Черта также символизирует идеальный договор. Чтобы увидеть его, вообразите насилие от человека в виде стрелок вверх от черты (А), а к человеку – вниз (Б). Пусть длина стрелок отражает силу воздействия. Человек обычно сопротивляется внешнему насилию, однако силы его не бесконечны. Маленькие стрелки Б он может победить легко, а крупные – вряд ли. На такое способны только герои. Стрелки А тоже встречают сопротивление и, что очевидно, сильные люди не только хорошо отражают стрелки Б, но и могут производить большие стрелки А.

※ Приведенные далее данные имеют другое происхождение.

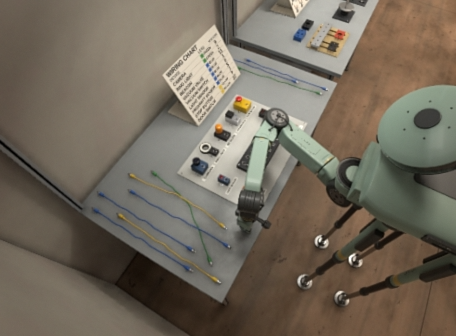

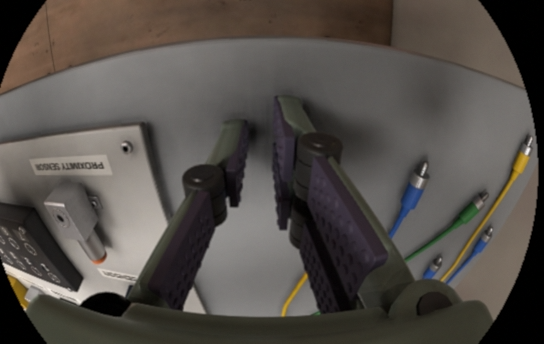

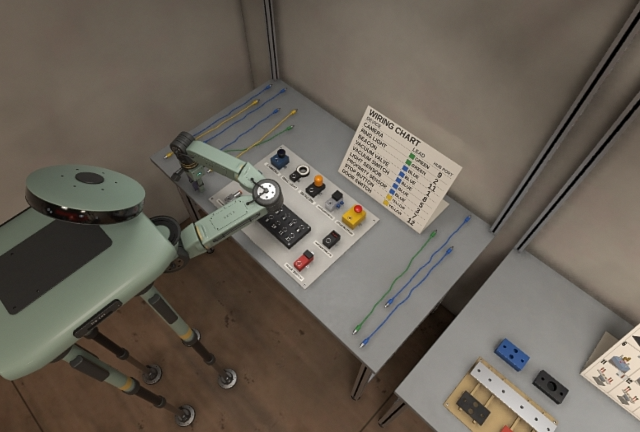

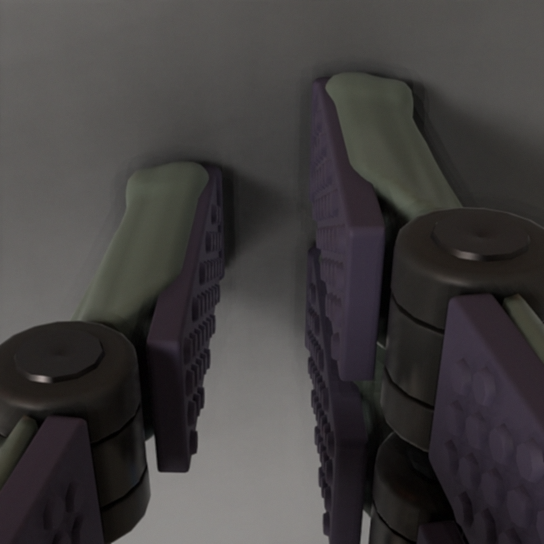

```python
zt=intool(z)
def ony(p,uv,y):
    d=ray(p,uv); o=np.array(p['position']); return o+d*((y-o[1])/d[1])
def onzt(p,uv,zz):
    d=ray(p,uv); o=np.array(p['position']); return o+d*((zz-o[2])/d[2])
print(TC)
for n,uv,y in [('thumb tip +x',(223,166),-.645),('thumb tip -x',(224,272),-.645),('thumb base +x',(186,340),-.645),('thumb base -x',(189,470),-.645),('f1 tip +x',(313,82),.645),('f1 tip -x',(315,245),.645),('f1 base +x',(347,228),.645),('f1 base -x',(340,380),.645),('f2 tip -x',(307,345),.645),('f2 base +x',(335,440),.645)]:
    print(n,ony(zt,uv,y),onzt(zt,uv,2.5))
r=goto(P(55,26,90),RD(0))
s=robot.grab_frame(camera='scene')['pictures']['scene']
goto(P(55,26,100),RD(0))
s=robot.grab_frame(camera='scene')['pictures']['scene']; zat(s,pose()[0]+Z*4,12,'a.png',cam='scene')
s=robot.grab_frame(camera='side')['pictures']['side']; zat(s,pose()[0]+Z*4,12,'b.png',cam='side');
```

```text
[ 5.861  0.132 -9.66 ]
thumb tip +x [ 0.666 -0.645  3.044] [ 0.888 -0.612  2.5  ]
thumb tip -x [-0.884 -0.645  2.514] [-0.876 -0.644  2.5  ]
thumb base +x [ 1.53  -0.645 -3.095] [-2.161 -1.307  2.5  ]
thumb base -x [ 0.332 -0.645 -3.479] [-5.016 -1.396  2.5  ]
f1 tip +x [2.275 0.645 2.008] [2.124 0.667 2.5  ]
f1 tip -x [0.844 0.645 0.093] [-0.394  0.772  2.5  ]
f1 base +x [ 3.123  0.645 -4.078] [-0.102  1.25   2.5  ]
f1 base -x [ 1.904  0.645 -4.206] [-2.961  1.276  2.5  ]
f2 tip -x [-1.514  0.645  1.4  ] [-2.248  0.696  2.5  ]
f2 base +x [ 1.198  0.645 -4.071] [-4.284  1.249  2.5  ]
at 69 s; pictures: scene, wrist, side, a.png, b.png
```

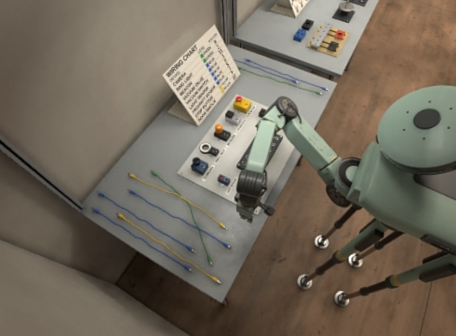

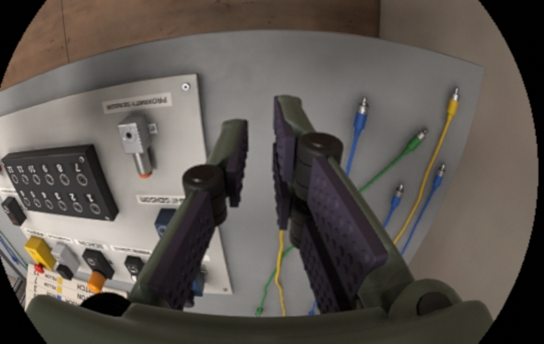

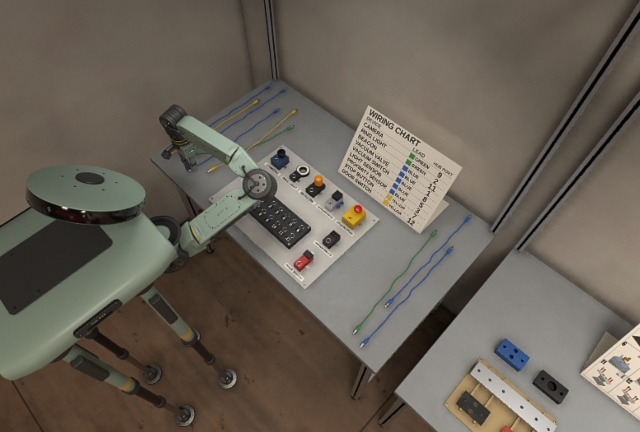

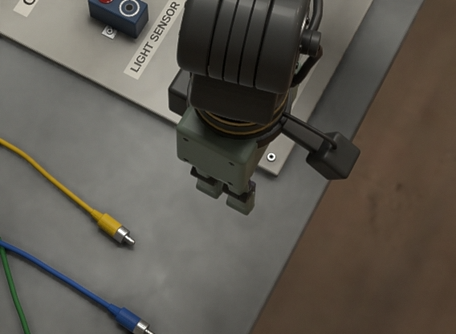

Как перейти к договору? Надо ограничить насилие. Начнем со стрелок Б. Легко видеть, что каждый хотел бы в сущности одного – чтобы насилие к нему исчезло. Т.е. приемлемый уровень Б – не героический, а минимальный, доступный каждому, да еще и стремящийся к черте. Сложнее обстоит дело со стрелками А. Во-1-х, насилие к другим людям – обычно следствие насилия или внешнего, или нашей природы, т.е. стрелки А и Б связаны между собой и поэтому отказ от насилия требует некоторого усилия. В-2-х, человеку свойственно лучше чувствовать насилие по отношению к себе, отчего стрелки А имеют тенденцию хотеть быть больше. В-3-х, сильным насилие выгодно. Поэтому здесь договор идет трудно и приемлемый уровень А высок – люди способны согласовать лишь отказ от самого вопиющего насилия. Но это пока! Ибо стрелки А и Б – это одни и те же стрелки, только для разных людей. А значит договор устраивающий всех лежит там, где совпадают приемлемые уровни А и Б – на черте!
***
Этот последний рисунок, честно говоря, угнетает. Как можно жить под таким невыносимым моральным гнетом? К чему стремиться, когда все пространство целей и действий сжимается в одну точку? Чего хотеть, если все полезное, выгодное и сладкое запрещено? Не знаю, друзья мои. Как-то же мы с вами живем?
Вечно Ваш,
УЗ
PS. Может, наверное, показаться, что человек – это робот, запрограммированный кем-то на поиск свободы. Механизм – это расчеты, формулы и чертежи, законы динамики, психологии и медицины. Тут дело вот в чем, друзья мои. Ни один механизм не работает сам по себе. Каждый механизм надо не только сделать, но еще завести и включить. Кроме природы конечно, та работает сама. Вопрос скорее в том, почему мы включаем эти механизмы? Что подсказывает нам иную правильность и заставляет отказываться от заложенного природой порядка? Откуда в нас нечто, что фактически ставит нас на один уровень с самой природой?